The archive is often seen as a vehicle for information, one we return to in order to interrogate historical documents and narratives. In her essay Tactile Affects, Jennifer Fisher emphasises experience as a precursor to knowledge.10 Using Fisher’s text to understand the archival experience, we can recognise that the return itself often produces the most valuable archival information. In Worn’s further engagement with Haszard’s archive as a physical space, her proximity to the paintings as tangible objects creates a relationship that exists in the present moment. The viscosity of the paint application is central to Worn’ s understanding of Hazsard’s work, and this is something that can’t be detected without a physical encounter with her archive. Subsequently, Worn’s work in the archive of Haszard can only be a product of a contemporary moment, collapsing the spaces between past, present and future. The emphasis on framing in both of the paintings mediates the archival process, indicating that the contents has been borrowed from somewhere else, yet simultaneously marks Breathe (Haszard) and Details (Haszard) as new creations.

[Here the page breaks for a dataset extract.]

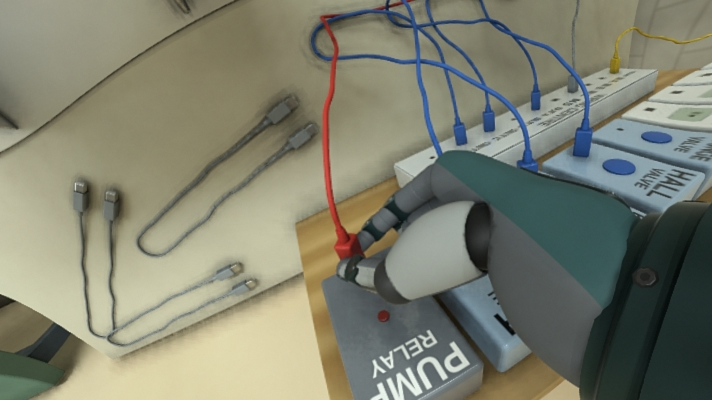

The implication of the archive in remembering canonical art histories adds a weight to Worn’s work. It is not an inconsequential space to work in, just as the contested space of the gym is thorny too. A frequent criticism levelled at revisionist art histories is that they still require inclusions and exclusions, and therefore, an assertion of the power of the person making those decisions. However, in severing Haszard’s work from existing canonical frameworks, Worn avoids confining her to a single historical location. Instead, the archive has been split open, vulnerable to the porous nature of time.

  • 1.

    Jesper Andreasson and Thomas Johansson, “The Fitness Revolution. Historical Transformations in the Global Gym and Fitness Culture,” Sport Science Review 23, no. 3-4 (2014): 102.

  • 2.

    Mark Grief, “Against Exercise,” in Against Everything (London: Verso, 2016), 3.

  • 3.

    Caroline Daley, Leisure & Pleasure: Reshaping & Revealing the New Zealand Body 1900-1960 (Auckland: Auckland University Press, 2013), 230.

  • 4.

    Jesper Andreasson and Thomas Johansson, “The Fitness Revolution. Historical Transformations in the Global Gym and Fitness Culture,” 93–94.

  • 5.

    Grief, “Against Exercise,” 4.

  • 6.

    Grief, “Against Exercise,” 7.

  • 7.

    Bernard Stiegler, “Pharmacology of Desire: Drive-Based Capitalism and Libidinal Dis-economy,” New Formations 72 (Winter 2011): 152-53.

  • 8.

    Sherry McKay and Patricia Vertinsky, “No Body/ies in the Gym,” Disciplining Bodies in the Gymnasium: Memory, Monument, Modernity (London; NY: Routledge, 2004), 159.

  • 9.

    Isabelle Graw: The Economy of Painting — Notes on the Vitality of a Success-Medium, YouTube video, 1:19:23, posted by The Jewish Museum, July 20 2015, https://www.youtube.com/watch?v=1JDthDEcmAs.

  • 10.

    Jennifer Fisher, “Tactile Affects,” in Tessera 32 (June 2002): 17.